While divorces, breakups, and separations can be messy, splitting your property shouldn’t have to be, especially when buying your partner, friend, or relative out of a house.

Below, we tell you how to calculate buying someone out of a house in Australia, regardless of whether or not you are still paying off a mortgage.

Let’s get to it.

What Is the Process of Buying Someone Out of a House?

Before telling you how to buy someone out of a house, let’s see what the process actually entails, as it may vary depending on your circumstances.

In short, buying out your partner is a method to legally obtain another individual’s shares in jointly-owned assets after any kind of separation. 

In cases where one or more joint owners of a house decide to move on, the remaining co-owner(s) will have to purchase their shares.

However, if the property has not yet been paid off, you will have to refinance to remove the joint liability and get a loan under your name only.

How to Calculate Buying Someone Out of a House in Australia

The first step towards buying out half a house from an ex-partner is to calculate precisely how much you will have to pay to become the sole owner by considering several factors:

  • The ownership structure and share percentages—determined by the deposit amounts the co-owners initially invested and not always a 50:50 split;The contribution to the mortgage payments—an important consideration as the partner with the larger income typically pays more to the mortgage;The costs of regular home maintenance and repairs—owners eventually have to cover the costs of routine property maintenance and unexpected repairs;The amount paid for various legal fees and the stamp duty tax—Aussies have to pay other costs associated with a house purchase, such as legal fees, inspection costs, loan expenses, stamp duty and land tax, etc.;The current value of the property—your house valuation fluctuates with changes in the housing market, and it may either drop or increase in value.

In any case, to ensure a fair split, both parties should hire legal counsel and a property valuation expert who is mandated to provide an accurate estimation.

Then, you can establish the equity you and your partner own by subtracting the amount you still owe on your mortgage from the total property value.
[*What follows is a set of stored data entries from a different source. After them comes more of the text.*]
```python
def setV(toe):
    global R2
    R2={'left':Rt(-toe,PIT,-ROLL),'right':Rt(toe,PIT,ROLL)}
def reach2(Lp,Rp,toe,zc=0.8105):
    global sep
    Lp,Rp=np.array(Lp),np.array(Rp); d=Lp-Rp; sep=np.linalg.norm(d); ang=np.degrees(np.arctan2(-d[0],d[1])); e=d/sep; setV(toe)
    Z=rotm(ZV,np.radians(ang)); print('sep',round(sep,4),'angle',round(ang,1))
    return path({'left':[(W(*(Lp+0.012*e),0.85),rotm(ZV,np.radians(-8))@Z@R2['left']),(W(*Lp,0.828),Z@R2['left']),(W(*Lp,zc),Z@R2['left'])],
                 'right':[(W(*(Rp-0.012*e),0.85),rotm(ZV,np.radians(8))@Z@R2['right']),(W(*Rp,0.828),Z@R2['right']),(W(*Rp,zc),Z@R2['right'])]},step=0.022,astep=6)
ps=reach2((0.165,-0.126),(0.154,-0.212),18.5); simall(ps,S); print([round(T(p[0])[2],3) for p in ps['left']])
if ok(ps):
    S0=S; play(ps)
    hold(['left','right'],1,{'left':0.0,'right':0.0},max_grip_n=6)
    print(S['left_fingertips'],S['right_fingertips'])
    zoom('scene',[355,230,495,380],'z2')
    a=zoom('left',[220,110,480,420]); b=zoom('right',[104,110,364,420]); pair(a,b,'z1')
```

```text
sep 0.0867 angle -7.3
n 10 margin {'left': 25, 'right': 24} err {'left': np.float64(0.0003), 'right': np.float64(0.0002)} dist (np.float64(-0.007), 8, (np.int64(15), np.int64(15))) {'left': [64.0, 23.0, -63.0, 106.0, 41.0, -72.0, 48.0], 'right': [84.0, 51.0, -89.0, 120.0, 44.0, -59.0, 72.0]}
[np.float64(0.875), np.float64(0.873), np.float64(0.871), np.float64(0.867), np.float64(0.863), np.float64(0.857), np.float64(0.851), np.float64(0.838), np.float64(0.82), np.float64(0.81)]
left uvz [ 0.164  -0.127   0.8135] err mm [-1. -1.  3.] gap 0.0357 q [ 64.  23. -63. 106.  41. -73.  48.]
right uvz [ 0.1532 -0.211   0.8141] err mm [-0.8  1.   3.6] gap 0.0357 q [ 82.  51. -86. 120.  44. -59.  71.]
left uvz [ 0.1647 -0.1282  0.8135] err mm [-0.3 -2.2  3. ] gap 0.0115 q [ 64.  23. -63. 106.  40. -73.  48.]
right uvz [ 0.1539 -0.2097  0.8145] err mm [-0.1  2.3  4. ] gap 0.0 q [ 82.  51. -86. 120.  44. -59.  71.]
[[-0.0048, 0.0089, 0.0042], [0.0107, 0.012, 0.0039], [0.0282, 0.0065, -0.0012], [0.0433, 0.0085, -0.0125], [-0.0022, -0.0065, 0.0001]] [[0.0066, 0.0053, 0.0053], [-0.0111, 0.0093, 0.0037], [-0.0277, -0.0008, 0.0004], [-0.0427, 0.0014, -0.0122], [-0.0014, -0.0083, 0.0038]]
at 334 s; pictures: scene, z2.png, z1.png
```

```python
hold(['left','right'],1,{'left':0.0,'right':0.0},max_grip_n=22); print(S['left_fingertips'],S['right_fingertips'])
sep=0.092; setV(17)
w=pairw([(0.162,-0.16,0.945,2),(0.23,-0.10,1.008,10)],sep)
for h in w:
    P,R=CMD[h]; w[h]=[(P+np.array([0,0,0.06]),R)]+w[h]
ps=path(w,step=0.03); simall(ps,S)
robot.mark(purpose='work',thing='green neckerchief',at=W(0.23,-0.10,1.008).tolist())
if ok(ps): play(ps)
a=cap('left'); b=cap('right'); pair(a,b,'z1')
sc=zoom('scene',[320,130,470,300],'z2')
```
For instance, if your house is worth $500,000 and you have yet to pay the final $100,000, your equity is $400,000, meaning you can buy out your ex-partner for $200,000 if you are equal owners.

Additional Fees & Charges

When buying out your property while separated in Australia, you will most like have to take into account other related costs depending on your circumstances, such as the applicable stamp duty tax, loan refinancing fees, and capital gains taxes (CGT).

For example, you must pay solicitor and estimation fees if you obtain legal advice and a property evaluator. Furthermore, if you haven’t signed a separation agreement, you will also have to cover the stamp duty tax of up to 5% of the house value.

Therefore, in the event of a divorce, get professional help in reviewing all pertinent fees, as you will most likely have to pay a second mortgage if you plan to keep your house since the average marriage length before divorce in Australia is around 12 years.

How to Buy Someone Out of a House

Once you decide to proceed with buying out your partner out of your property after determining its value and the due payout, you will have to complete several steps.

Suppose you have the funds to buy your ex-partner’s share, and the house has been paid off. In that case, the process is much easier, as you, a realtor, or a solicitor will only have to draw up a sales contract for an agreed-upon price and the necessary transfer papers.

What if You Need Funds for a Buyout?

If you are still paying mortgage rates or don’t have enough money to buy out the other owner, you have to apply for refinancing or a brand new loan.

In such cases, contact several banks or lenders (to find the best terms), which will consider your request as both a purchase and refinance, review your previous repayment history, and hire a private property valuation to ensure you can repay the new loan on your own.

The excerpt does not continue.